Уже в Петровское время, но в традициях Древней Руси Ионникий Лихуд, один из первых руководителей Славяно–греко–латинской академии, дает символико–аллегорическое толкование изображения Премудрости (Софии), которую он отождествляет с Богом Словом и Сыном Божиим. Огневидные одежды он понимает как символ огня и света. Огонь «всякаго существа чистейшь и светлейший, еже убо вся очищает, осиявает и просвещает, яко–же в сребре и в злате явлено есть»[507], а видимый свет—образ божественного света. Последний Ионникий в традициях своего времени разделяет насущностный— «всудствующий в Бозе… естественный, существенный, безначальный, страсленный и соприсносущный» —и на благодатный, данный по благодати святым и праведникам. Крылья у изображения Софии Сына Божия означают царский характер его величества; девичье лицо Мудрости— «яко да покажет девство быти житие ангельское, небесное и Богу любезное»; семь столпов престола—символ семи таинств христианской церкви и т. п.[508]

Если мы сравним это толкование с подобным же, приписываемым Максиму Греку[509] то увидим, что последнее лаконичнее, строже и определеннее. У Лихуда традиционная символика как бы тонет в новых смысловых импровизациях, отступлениях, в излишне перегруженной словесными украшениями речи. При чтении подобных «витийств» невольно возникают ассоциации с эстетикой западноевропейского барокко.
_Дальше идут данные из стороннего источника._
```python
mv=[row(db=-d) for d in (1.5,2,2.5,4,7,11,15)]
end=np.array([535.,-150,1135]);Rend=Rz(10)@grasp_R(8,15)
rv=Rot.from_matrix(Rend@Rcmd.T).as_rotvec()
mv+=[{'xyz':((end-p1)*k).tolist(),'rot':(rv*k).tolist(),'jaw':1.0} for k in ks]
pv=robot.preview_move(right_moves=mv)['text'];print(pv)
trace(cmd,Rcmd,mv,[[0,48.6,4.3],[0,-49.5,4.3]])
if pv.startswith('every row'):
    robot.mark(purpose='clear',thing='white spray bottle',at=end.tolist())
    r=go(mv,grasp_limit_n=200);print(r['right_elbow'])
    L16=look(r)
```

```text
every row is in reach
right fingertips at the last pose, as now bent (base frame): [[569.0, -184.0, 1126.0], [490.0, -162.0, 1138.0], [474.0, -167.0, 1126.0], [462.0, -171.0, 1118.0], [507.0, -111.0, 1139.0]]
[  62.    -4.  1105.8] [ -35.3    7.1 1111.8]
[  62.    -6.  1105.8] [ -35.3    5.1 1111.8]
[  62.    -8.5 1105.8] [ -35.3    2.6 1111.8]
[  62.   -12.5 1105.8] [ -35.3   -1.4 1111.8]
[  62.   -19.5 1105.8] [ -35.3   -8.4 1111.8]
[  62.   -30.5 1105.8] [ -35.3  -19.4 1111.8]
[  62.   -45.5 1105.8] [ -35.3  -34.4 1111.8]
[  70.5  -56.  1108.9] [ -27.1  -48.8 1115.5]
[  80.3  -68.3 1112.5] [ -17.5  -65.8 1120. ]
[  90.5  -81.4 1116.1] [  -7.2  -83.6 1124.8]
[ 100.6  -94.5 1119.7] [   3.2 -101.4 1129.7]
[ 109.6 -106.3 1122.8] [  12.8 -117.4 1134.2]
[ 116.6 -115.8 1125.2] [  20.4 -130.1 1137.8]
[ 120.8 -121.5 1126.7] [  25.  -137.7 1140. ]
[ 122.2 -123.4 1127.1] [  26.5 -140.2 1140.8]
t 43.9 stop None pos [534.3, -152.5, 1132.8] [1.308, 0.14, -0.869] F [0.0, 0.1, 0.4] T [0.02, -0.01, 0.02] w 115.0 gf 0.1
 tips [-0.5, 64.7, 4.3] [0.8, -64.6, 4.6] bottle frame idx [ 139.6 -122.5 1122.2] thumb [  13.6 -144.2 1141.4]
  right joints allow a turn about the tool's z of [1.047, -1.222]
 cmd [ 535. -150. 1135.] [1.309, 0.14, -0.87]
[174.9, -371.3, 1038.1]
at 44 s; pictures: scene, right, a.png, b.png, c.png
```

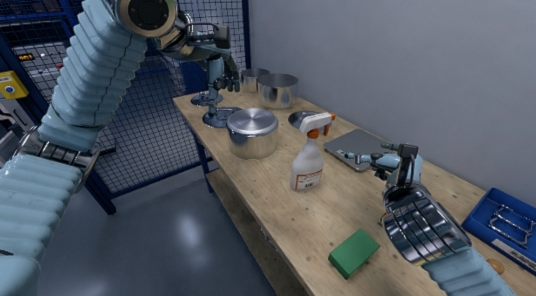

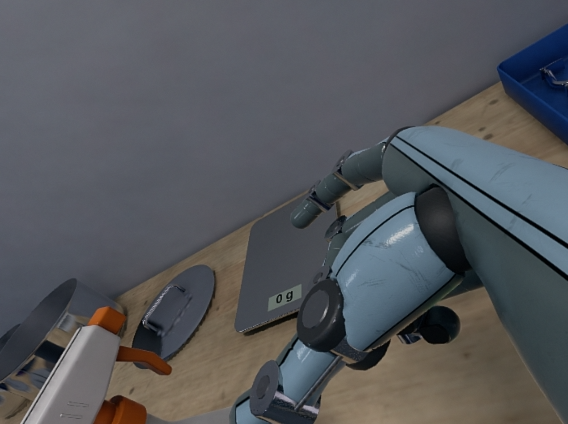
И они здесь не лишены оснований, хотя я не сторонник перенесения основных характеристик стилей и направлений европейской культуры на русскую почву. У нас культурно–исторический процесс развивался в целом по–своему, но, естественно, не в полной изоляции от соседних культур. Нельзя недооценивать, в частности, сильнейшего влияния католической Польши, а в ее лице и всей Европы на русскую культуру ΧVII в. Не следует сбрасывать со счетов и некоторую типологическую общность различных культур при переходе от средневекового этапа к следующему, хотя не стоит ее и абсолютизировать.